Published 05/31/2013, 02:15 AM
Updated 05/14/2017, 06:45 AM

It happened again.

On Thursday, the Nikkei plunged 737.43 points to close at 13,589—five percent lower and well below the psychological 14,000 mark that investors were eyeing. In total, Thursday’s move represents an 11.94 percent loss since the index’s top of 15,432 on May 22.

To add some perspective. If the Dow fell 11.94 percent from current levels, that would be a loss of more than 1,820 points bringing the index down to 13,482. It’s a massive move in a market that has been in bull mode all of 2013.

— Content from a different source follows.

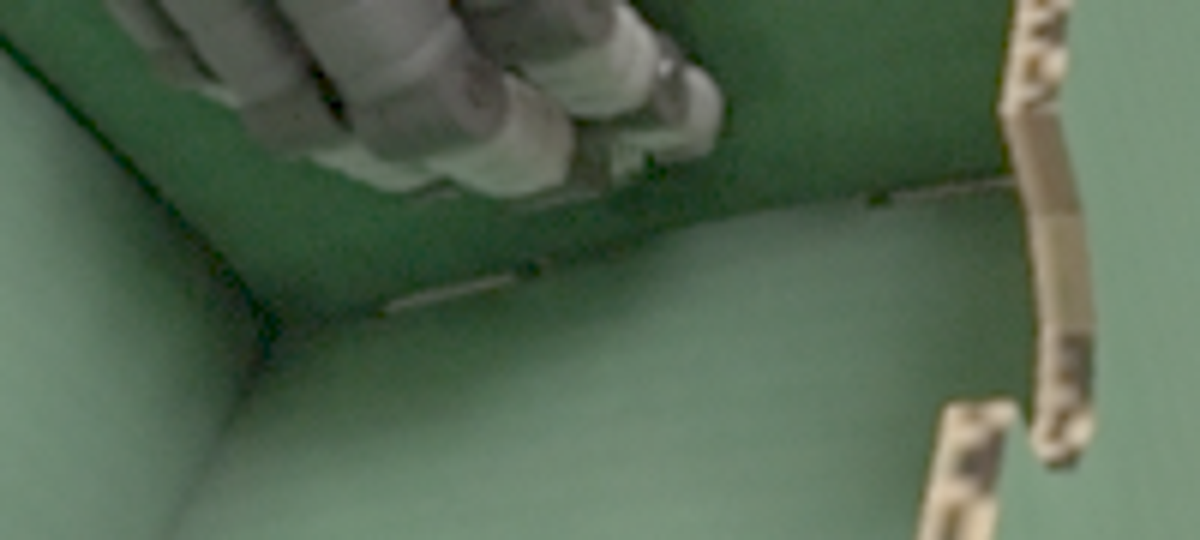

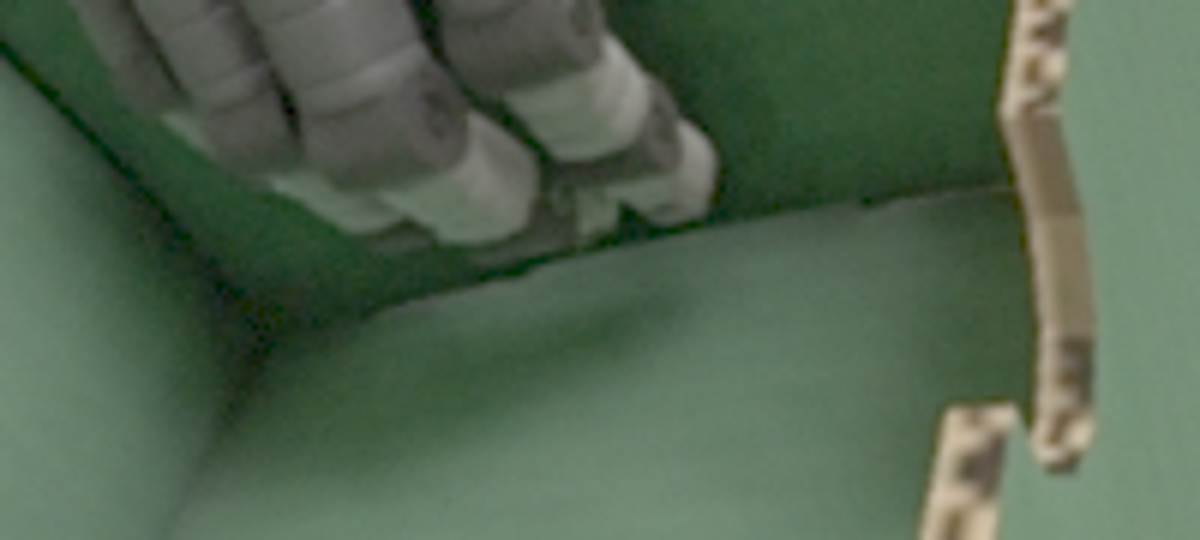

What caused the selling? It’s the reason that may put the most fear into the minds of the longs. There was essentially no reason at all but speculation abounds. In an overnight CNBC article, jitters over key U.S. data coming out today as well as a strengthening yen were cited but in an early CNBC report, a Japanese reporter said that the only reason found for the sell off was technicals.

The U.S. data being referred to are weekly jobless claims and a preliminary estimate of first quarter GDP—hardly data points that would cause a massive market to sell off five percent.

The yen seems more plausible. The yen is sitting at 100.92 against the dollar after reaching a low of 100.54 earlier.

Of the U.S. data that might be important to Japanese traders, the U.S. 10 year treasury yield has risen of late and that has made U.S. markets nervous as investors react to what could be a change to U.S. QE.

Strategists are pointing to profit taking. Since Japanese Prime Minister Shinzo Abe announced a QE program that makes the U.S. program look insignificant, the Nikkei trade has represented easy money for global investors but as the market continued moving to the upside and profits on those trades soared, it didn’t take much for investors to take profits and run.

"We think the Nikkei will end the year higher, but there're just lots and lots of profit taking right now," said Kelly Teoh, markets strategists at IG Markets.

The question that world markets are asking is, will the Nikkei act as contagion for other markets Thursday? So far, European markets are mixed with the FTSE close to unchanged, the German DAX up 0.21 percent and the S&P 500 and Dow also sitting around the unchanged level suggesting that Japanese investors may have been reacting to Wednesday’s bad day in the U.S. markets more than U.S. markets will react to the Nikkei.